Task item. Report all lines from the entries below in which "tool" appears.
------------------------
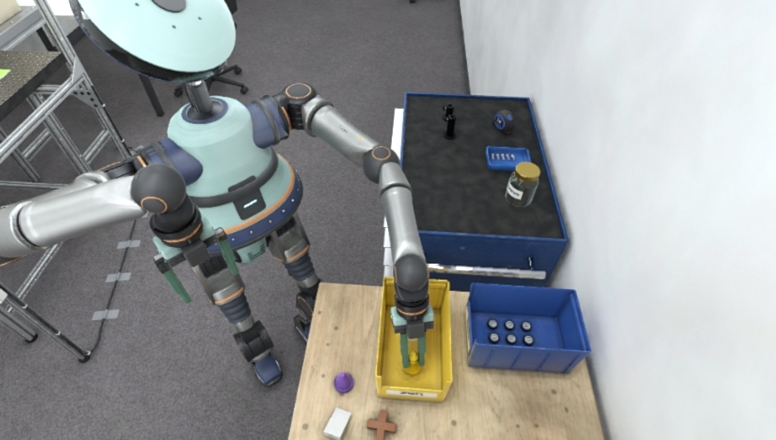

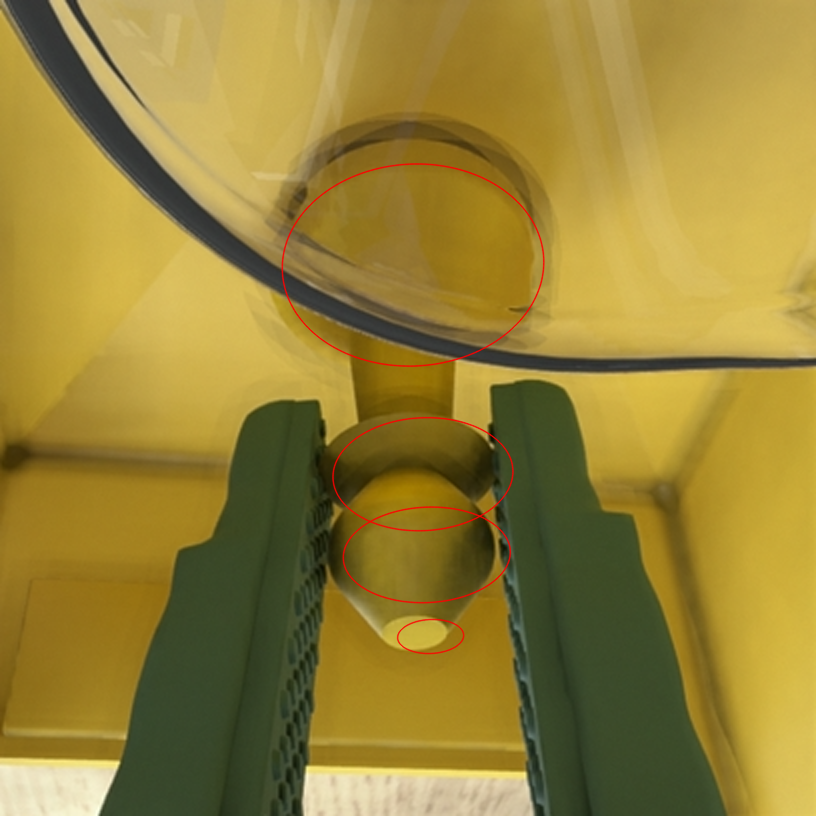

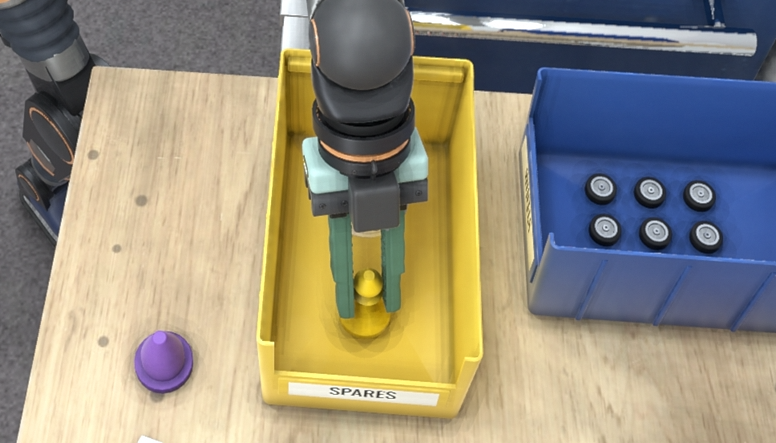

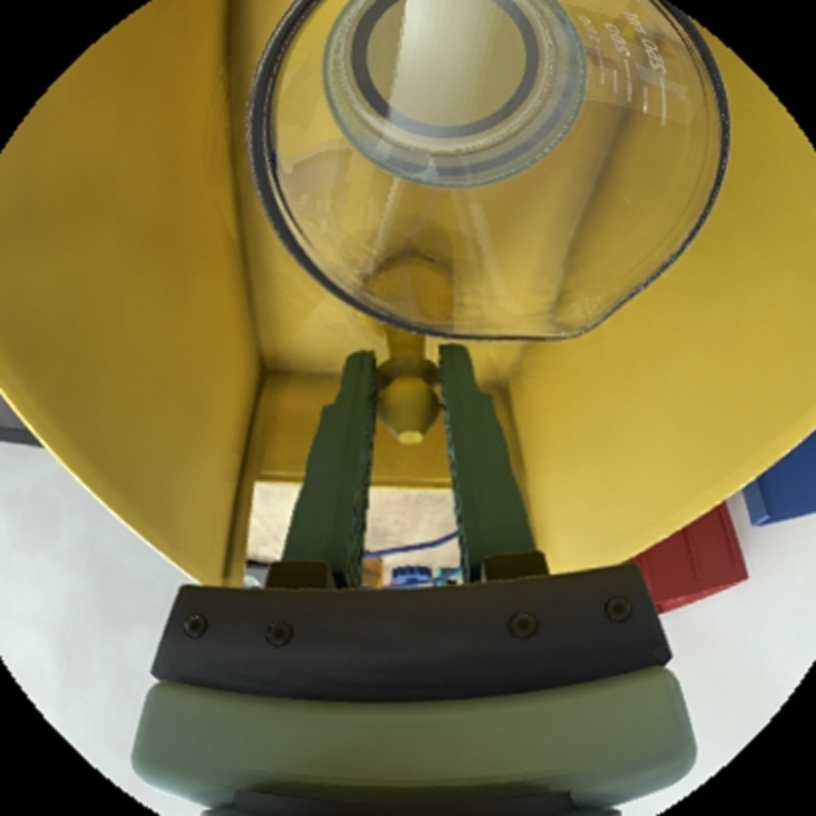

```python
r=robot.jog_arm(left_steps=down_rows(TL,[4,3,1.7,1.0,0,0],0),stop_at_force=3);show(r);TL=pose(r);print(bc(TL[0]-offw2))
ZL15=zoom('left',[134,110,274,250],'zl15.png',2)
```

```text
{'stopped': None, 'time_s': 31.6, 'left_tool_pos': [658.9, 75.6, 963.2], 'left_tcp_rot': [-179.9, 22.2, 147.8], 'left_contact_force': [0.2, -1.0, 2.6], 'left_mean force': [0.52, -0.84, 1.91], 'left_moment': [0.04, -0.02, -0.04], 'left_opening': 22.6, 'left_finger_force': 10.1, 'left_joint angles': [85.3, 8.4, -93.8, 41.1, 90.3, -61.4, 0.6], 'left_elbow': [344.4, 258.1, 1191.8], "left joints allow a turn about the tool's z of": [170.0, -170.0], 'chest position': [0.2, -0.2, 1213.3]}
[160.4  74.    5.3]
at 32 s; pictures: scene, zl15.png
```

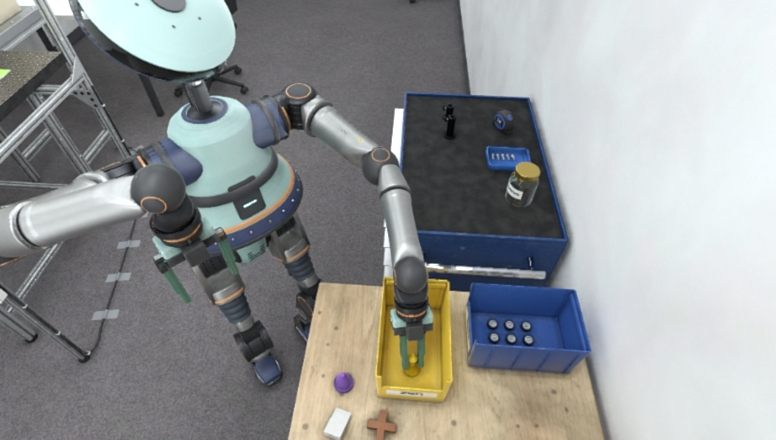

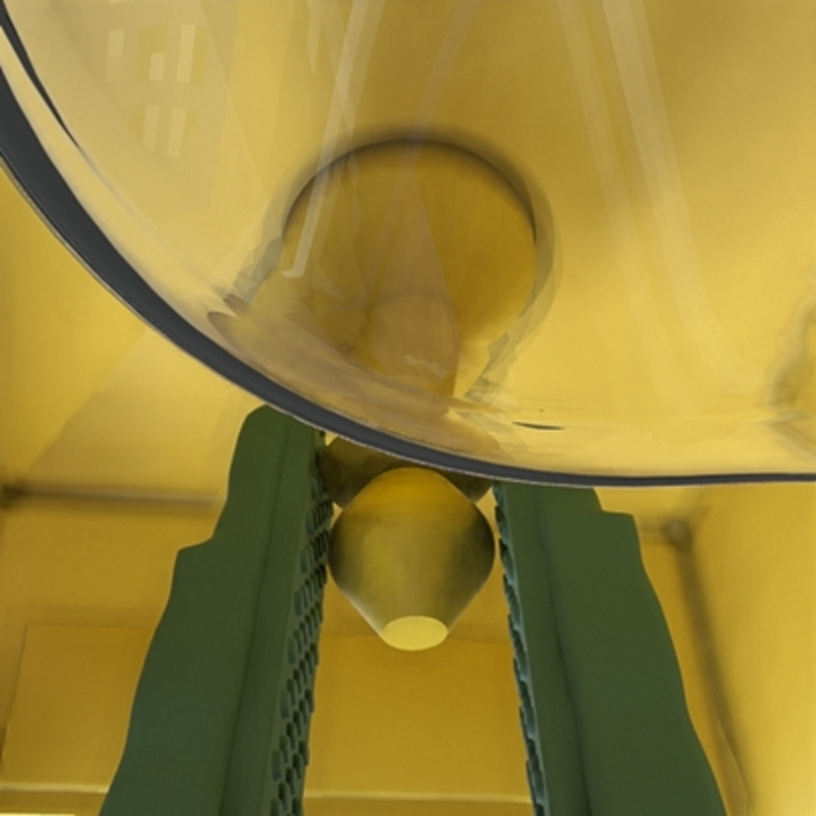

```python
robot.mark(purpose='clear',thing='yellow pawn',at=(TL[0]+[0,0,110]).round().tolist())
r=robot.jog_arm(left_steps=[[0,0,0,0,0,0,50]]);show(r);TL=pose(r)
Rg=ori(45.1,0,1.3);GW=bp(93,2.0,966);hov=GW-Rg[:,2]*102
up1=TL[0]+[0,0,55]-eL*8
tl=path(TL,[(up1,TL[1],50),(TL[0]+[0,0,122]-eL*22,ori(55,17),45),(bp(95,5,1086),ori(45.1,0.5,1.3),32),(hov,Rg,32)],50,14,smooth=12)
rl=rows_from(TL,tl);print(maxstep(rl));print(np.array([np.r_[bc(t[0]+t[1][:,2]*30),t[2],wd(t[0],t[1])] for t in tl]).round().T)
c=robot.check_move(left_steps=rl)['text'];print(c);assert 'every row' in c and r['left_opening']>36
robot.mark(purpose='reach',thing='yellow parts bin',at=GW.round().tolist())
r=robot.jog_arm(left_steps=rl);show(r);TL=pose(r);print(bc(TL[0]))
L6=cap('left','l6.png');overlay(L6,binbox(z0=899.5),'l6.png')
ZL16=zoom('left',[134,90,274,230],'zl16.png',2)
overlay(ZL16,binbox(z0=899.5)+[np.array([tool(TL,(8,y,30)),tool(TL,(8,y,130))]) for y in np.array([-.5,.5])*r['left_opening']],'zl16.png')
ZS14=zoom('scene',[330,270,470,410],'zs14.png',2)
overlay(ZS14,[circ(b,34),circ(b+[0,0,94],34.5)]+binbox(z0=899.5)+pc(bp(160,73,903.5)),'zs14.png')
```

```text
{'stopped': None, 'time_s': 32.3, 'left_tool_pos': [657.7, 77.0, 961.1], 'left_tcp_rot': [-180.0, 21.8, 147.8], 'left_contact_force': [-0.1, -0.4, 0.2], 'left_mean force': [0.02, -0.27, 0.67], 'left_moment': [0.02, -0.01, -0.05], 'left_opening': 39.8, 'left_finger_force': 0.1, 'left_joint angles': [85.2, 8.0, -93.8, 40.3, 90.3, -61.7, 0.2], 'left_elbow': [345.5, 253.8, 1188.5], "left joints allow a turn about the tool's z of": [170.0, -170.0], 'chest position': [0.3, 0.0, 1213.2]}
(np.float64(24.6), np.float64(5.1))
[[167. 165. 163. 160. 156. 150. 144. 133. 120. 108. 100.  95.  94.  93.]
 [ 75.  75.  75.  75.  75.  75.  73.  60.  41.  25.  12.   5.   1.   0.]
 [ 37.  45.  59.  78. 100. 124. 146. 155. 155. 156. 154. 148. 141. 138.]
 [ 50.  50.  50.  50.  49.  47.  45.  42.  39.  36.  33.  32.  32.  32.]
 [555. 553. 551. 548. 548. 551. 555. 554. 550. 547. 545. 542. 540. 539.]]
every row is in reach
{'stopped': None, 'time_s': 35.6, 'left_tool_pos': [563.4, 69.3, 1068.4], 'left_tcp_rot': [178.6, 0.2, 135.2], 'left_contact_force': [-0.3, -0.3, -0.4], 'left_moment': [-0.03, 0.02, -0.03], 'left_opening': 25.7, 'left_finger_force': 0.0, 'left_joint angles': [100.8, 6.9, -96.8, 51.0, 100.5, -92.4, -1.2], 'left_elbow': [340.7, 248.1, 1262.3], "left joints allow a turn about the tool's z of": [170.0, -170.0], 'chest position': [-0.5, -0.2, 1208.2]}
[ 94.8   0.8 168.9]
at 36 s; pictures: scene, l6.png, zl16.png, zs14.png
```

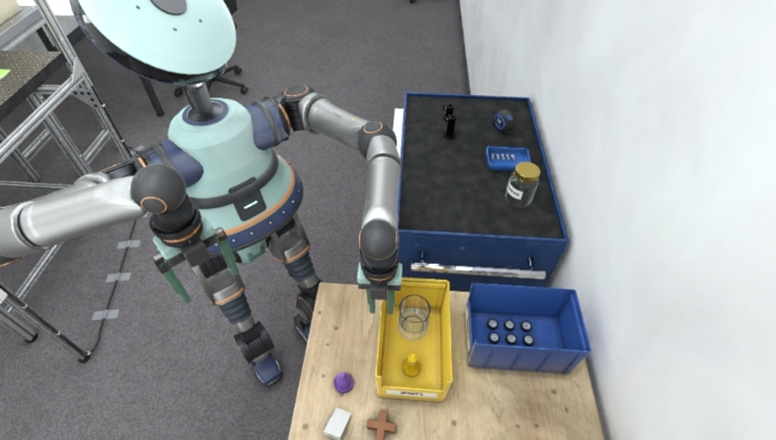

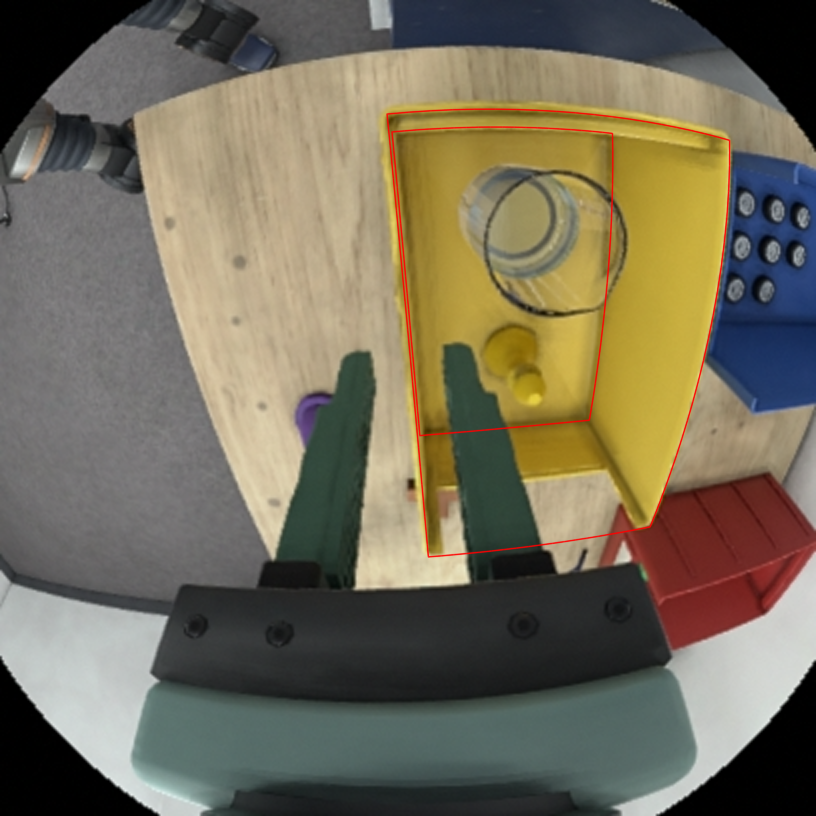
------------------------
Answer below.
{'stopped': None, 'time_s': 31.6, 'left_tool_pos': [658.9, 75.6, 963.2], 'left_tcp_rot': [-179.9, 22.2, 147.8], 'left_contact_force': [0.2, -1.0, 2.6], 'left_mean force': [0.52, -0.84, 1.91], 'left_moment': [0.04, -0.02, -0.04], 'left_opening': 22.6, 'left_finger_force': 10.1, 'left_joint angles': [85.3, 8.4, -93.8, 41.1, 90.3, -61.4, 0.6], 'left_elbow': [344.4, 258.1, 1191.8], "left joints allow a turn about the tool's z of": [170.0, -170.0], 'chest position': [0.2, -0.2, 1213.3]}
overlay(ZL16,binbox(z0=899.5)+[np.array([tool(TL,(8,y,30)),tool(TL,(8,y,130))]) for y in np.array([-.5,.5])*r['left_opening']],'zl16.png')
{'stopped': None, 'time_s': 32.3, 'left_tool_pos': [657.7, 77.0, 961.1], 'left_tcp_rot': [-180.0, 21.8, 147.8], 'left_contact_force': [-0.1, -0.4, 0.2], 'left_mean force': [0.02, -0.27, 0.67], 'left_moment': [0.02, -0.01, -0.05], 'left_opening': 39.8, 'left_finger_force': 0.1, 'left_joint angles': [85.2, 8.0, -93.8, 40.3, 90.3, -61.7, 0.2], 'left_elbow': [345.5, 253.8, 1188.5], "left joints allow a turn about the tool's z of": [170.0, -170.0], 'chest position': [0.3, 0.0, 1213.2]}
{'stopped': None, 'time_s': 35.6, 'left_tool_pos': [563.4, 69.3, 1068.4], 'left_tcp_rot': [178.6, 0.2, 135.2], 'left_contact_force': [-0.3, -0.3, -0.4], 'left_moment': [-0.03, 0.02, -0.03], 'left_opening': 25.7, 'left_finger_force': 0.0, 'left_joint angles': [100.8, 6.9, -96.8, 51.0, 100.5, -92.4, -1.2], 'left_elbow': [340.7, 248.1, 1262.3], "left joints allow a turn about the tool's z of": [170.0, -170.0], 'chest position': [-0.5, -0.2, 1208.2]}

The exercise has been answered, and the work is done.